A compilation of tips by Tal Ben-Shahar, PhD, lecturer at Harvard University for positive psychology from his book CHOOSE THE LIFE YOU WANT.

1.Choose to choose 
Feeling trapped? Ask yourself these questions:

  • What do I have to do for my life to be the way I want it to be?
  • Where do I want to go?
  • How do I intend to get there?
  • Write about your options, discuss your situation with those you trust.
  • Refuse to accept, “I have no choice” as an answer.

Choosing to choose is not easy. It requires not only effort but also courage. It is about being deliberate and strategic instead of just going with the flow. It is about charting unknown paths instead of resigning yourself to the road already taken.

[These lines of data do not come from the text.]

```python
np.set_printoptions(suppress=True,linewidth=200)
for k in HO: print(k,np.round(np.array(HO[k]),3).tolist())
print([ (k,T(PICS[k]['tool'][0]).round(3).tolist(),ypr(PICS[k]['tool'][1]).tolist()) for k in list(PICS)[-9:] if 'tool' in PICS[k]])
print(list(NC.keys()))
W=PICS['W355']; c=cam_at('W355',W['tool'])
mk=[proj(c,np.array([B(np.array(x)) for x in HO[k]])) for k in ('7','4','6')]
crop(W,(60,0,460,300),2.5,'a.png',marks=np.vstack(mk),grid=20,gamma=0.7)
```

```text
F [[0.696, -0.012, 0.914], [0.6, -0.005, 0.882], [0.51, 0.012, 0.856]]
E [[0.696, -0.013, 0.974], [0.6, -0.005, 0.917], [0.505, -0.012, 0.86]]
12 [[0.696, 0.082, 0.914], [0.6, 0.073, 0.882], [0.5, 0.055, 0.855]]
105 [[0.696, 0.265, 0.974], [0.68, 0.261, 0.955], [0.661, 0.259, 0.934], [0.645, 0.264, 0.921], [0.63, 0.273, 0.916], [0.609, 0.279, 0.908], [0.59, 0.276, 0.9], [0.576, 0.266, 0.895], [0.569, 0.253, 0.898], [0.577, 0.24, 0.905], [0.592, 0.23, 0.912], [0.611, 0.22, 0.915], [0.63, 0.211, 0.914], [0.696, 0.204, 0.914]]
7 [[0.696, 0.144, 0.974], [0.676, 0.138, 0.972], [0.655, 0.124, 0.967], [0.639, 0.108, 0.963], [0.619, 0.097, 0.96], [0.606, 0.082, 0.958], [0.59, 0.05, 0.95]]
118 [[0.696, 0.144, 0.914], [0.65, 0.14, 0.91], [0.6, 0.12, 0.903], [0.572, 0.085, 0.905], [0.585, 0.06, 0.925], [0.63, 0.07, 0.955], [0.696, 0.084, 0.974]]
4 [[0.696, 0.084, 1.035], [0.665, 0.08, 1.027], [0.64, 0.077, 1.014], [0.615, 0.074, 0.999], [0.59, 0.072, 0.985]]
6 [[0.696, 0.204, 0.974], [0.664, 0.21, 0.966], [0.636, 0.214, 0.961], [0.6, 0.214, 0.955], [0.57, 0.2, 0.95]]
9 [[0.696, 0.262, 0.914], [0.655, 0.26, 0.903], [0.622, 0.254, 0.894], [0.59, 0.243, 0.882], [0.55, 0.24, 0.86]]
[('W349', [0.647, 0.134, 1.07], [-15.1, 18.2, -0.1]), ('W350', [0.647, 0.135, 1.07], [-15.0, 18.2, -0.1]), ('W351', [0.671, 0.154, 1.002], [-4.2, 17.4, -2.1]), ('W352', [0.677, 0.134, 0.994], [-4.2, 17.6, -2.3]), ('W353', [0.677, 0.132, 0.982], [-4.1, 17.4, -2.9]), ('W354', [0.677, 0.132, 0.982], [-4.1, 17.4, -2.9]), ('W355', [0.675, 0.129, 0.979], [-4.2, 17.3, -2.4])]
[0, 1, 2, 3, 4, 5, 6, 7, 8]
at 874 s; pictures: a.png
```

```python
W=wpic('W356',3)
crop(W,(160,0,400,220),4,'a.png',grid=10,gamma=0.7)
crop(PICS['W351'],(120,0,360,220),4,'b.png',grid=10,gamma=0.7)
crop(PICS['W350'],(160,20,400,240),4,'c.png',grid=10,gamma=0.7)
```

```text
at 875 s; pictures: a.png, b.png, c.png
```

It is about being willing to struggle and fail.

2.Be mindful of the wonder

  • Mindfulness is a choice, and it is something we can practice.
  • Read Helen Keller’s essay, “Three Days to See.”

What are everyday things that you overlook?

  • The sunrise
  • The song of the birds
  • The sunshine on your skin
  • The wind in your hair
  • The beauty of the sea
  • The gift of sight, hearing, feeling, touching, tasting

     

3. Reach in anger or take a step back
Psychologist George Loewenstein has conducted research on “hot” and “cold” states. A hot state is when emotions are at a high intensity and we feel a strong urge to do something or refrain from something; a cold state is when the intensity of the emotions is low and our rational mind is more dominant in the decision-making process.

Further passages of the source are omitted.